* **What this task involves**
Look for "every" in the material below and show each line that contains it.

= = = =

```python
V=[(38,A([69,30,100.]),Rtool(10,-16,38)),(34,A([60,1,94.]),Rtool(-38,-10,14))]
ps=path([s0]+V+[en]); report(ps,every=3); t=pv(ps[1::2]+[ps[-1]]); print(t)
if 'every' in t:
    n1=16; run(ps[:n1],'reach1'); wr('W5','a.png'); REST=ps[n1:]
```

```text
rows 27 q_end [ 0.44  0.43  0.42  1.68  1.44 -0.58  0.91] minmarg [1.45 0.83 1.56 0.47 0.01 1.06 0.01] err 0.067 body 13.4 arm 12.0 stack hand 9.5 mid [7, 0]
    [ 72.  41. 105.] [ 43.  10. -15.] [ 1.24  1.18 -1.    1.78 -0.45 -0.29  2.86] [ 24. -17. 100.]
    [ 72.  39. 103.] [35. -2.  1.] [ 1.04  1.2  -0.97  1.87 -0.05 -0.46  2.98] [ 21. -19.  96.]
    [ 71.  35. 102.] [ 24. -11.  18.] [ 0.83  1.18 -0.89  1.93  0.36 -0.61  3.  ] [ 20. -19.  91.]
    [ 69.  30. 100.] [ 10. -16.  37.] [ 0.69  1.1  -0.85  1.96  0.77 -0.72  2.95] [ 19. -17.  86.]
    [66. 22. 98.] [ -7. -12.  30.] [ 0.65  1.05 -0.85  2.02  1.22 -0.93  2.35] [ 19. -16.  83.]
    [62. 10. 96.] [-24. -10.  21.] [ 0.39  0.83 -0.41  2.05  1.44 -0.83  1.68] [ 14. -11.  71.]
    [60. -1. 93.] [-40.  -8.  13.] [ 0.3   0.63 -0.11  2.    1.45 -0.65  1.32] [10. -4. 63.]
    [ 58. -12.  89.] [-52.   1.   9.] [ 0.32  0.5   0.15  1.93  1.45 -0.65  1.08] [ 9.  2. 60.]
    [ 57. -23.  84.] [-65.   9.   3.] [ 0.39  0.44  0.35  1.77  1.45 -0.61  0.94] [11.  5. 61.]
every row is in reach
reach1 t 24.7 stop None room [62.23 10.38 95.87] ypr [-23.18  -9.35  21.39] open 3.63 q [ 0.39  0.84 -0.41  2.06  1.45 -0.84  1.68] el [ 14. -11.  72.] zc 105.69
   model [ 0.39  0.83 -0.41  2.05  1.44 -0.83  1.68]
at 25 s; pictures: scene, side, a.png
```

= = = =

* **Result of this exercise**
ps=path([s0]+V+[en]); report(ps,every=3); t=pv(ps[1::2]+[ps[-1]]); print(t)
if 'every' in t:
every row is in reach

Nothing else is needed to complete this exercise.